The court acknowledged that, “[i]n certain circumstances, punitive damages may be appropriate where a managerial employee is apprised of a discriminatory situation, yet responds with reckless indifference to it despite his or her knowledge of the claim.” But, importantly, it held that reckless indifference requires “distinct intentionality”—a deliberate unwillingness to comply with known statutory requirements.
The Fourth Circuit held that Ward had fallen short of proving that either Tarkington or Geer had “engaged in intentional discrimination with reckless indifference to Ward’s rights.” Instead, the evidence showed that both men attempted to stop the harassment, albeit unsuccessfully. The court concluded that, “[a]t best, Geer and Tarkington were negligent, not recklessly indifferent,” a fact that could be the basis for compensatory damages, but not punitive damages, which the Court characterized as “an extraordinary remedy.”
Summarizing its holding, the court explained that “[i]mposing punitive damages in the case of the mere knowledge of Atkinson’s conduct and negligent failure to act would conflate Title VII’s carefully crafted standards for liability for compensatory damages and punitive damages, thereby imputing liability to an employer in virtually every hostile work environment case based on a theory of negligence.”
To avoid that result, “a party seeking to hold an employer vicariously liable for punitive damages based on the theory that employees served in a managerial capacity must establish more than that manager-level employees negligently failed to adequately respond to complaints of harassment.
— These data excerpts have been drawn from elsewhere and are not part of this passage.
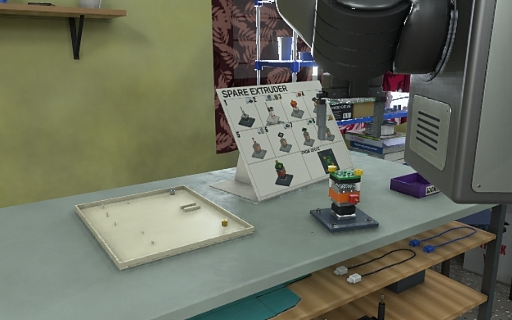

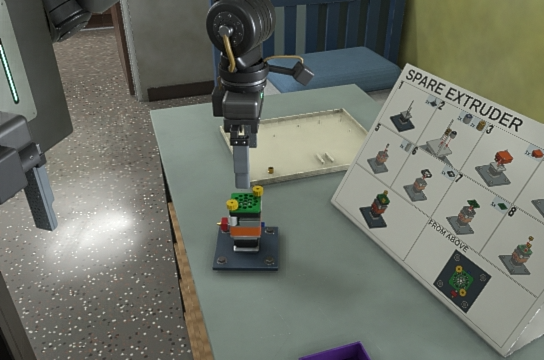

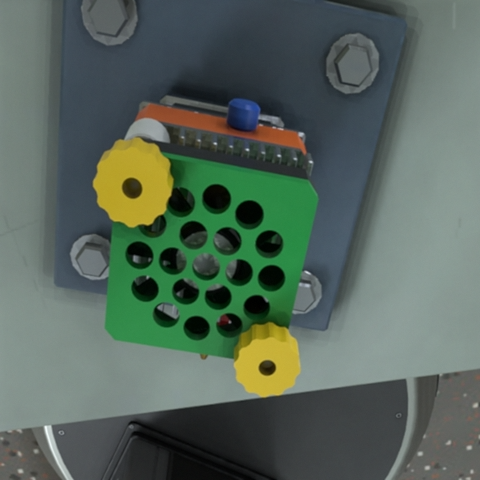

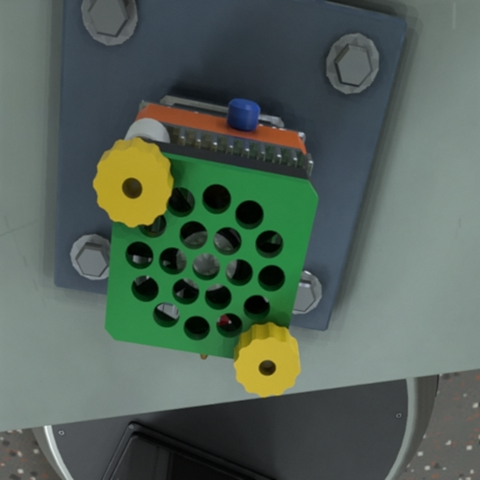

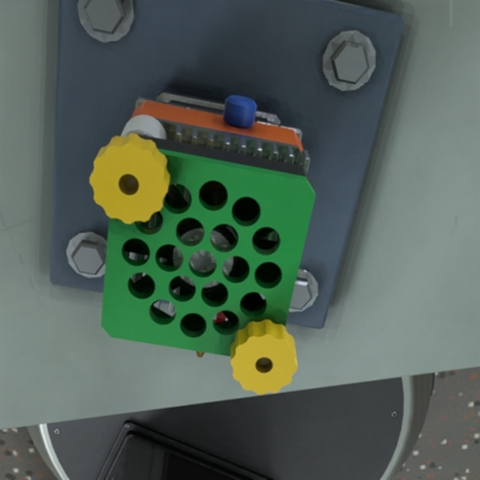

He must show that the managerial employees engaged in an intentionally discriminatory practice themselves with malice or reckless indifference.”
North Carolina Law
There shouldn’t have been much mystery about what would happen to the punitive damages for the IIED claim after the court threw out the punitive damages under Title VII.
As the Fourth Circuit pointed out, the standards for imposing punitive damages under North Carolina law are more stringent than those under Title VII in two respects.
First, North Carolina requires plaintiffs to prove the state-of-mind requirement for punitive damages—fraud, malice, or willful or wanton conduct—by clear and convincing evidence. This standard of proof requires “evidence that should fully convince.”
Second, “willful or wanton conduct” under North Carolina law requires a “conscious and intentional disregard of and indifference to the rights and safety of others, which the defendant knows or should know is reasonably likely to result in injury, damage, or other harm”—a degree of misconduct that goes beyond “mere carelessness or recklessness.”
Applying these standards, the Fourth Circuit held that, because “Geer and Tarkington both acted in some fashion to address Ward’s concerns,” “[t]he record evidence, even viewed most favorably to Ward, does not ‘fully convince’ that they participated in or condoned willful or wanton conduct under North Carolina law.”